Other misunderstood topics included Saving Soviet Jewelry ("Jewry"), Endangered Feces, Flea Erections, Making Puerto Rico a Steak ("..next thing you know, they'll also want a baked potato with sour cream!"), Presidential Erections, Pouring Money into Canker Research, the Eagle Rights Amendment, Busting School Children (bussing school children), Conserving our Natural Racehorses, Youth in Asia (Euthanasia), and Sax and Violins on Television.

The NY Times' article reported on how Cramer fed information to a "bozo reporter" on a stock he wanted pushed up or down. Of course, Cramer denied all. But I distinctly remember him discussing this technique in one of his early books.
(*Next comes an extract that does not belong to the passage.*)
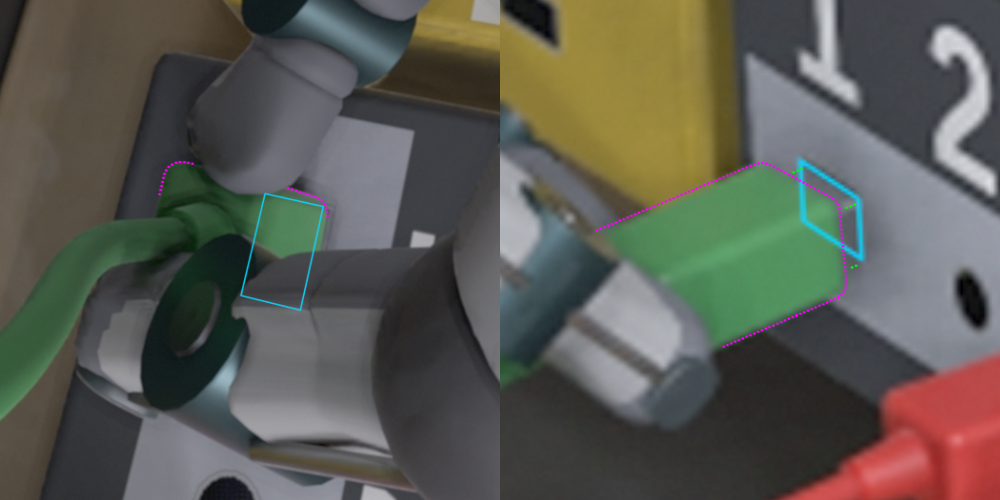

I got the impression talking to bozo reporters was a critical part of his success as a hedge manager.

March 25, 2007
James Cramer as Emily Litella
Correction Appended

James J. Cramer, CNBC’s televangelist of trading with his manic “Mad Money” show, now says that those sins he was confessing were not his own.

In a video interview taped in December for TheStreet.com that quickly turned into a big hit on YouTube last week before TheStreet.com had it removed, Mr. Cramer laid out in bombastic detail how to really make mad money on Wall Street. He would “foment,” he said, to push a stock up or down. If he wanted a stock’s price to fall, he recommended spreading negative information about the company to a “bozo reporter” at The Wall Street Journal. Bob Pisani, a CNBC reporter, is another useful conduit of damaging rumors, he said. “No one else in the world would ever admit it,” he said of the various methods, “but I don’t care.”
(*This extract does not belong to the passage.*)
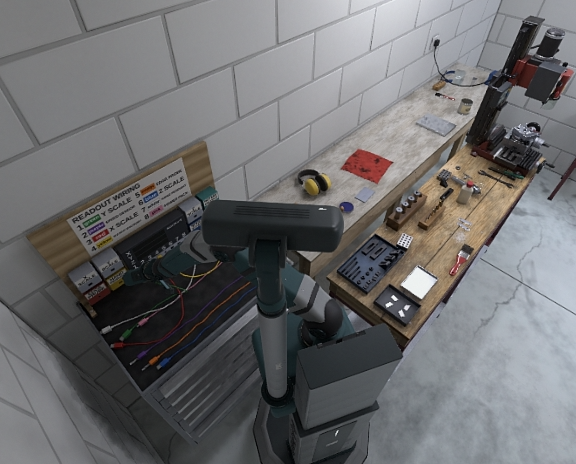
But on Thursday morning, he was worried. Mr. Cramer appeared on the “Imus in the Morning” radio show to say that he had misspoken. He said that he did not do any of those things when he ran a hedge fund, nor did he even believe what he had said.

When Don Imus, the show’s host, asked him, “Who’s the bozo at The Wall Street Journal?” Mr. Cramer dodged the question. He also said he had apologized to Mr. Pisani, whom he called “one of the best.” Mr. Cramer added, “I screwed up in saying that stuff about him.”
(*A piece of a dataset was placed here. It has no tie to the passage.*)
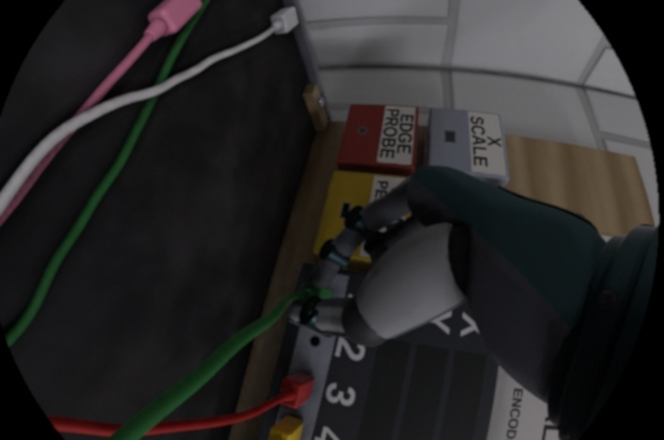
I'm sure none of this surprises anyone reading this column. It's good to be reminded how Wall Street "works." Caveat emptor.

What happens when your broadband line screws up?: Every weekday morning at about 8, the DSL line at my country house slows down to a crawl and eventually seizes. When I report the problem, my phone company says they'll "speed up my line," which accomplishes nothing. The problem is not my DSL line. It's their connection to the Internet. They don't have enough capacity. Getting this message through can take months. The higher you escalate your complaints and problem diagnostics the better.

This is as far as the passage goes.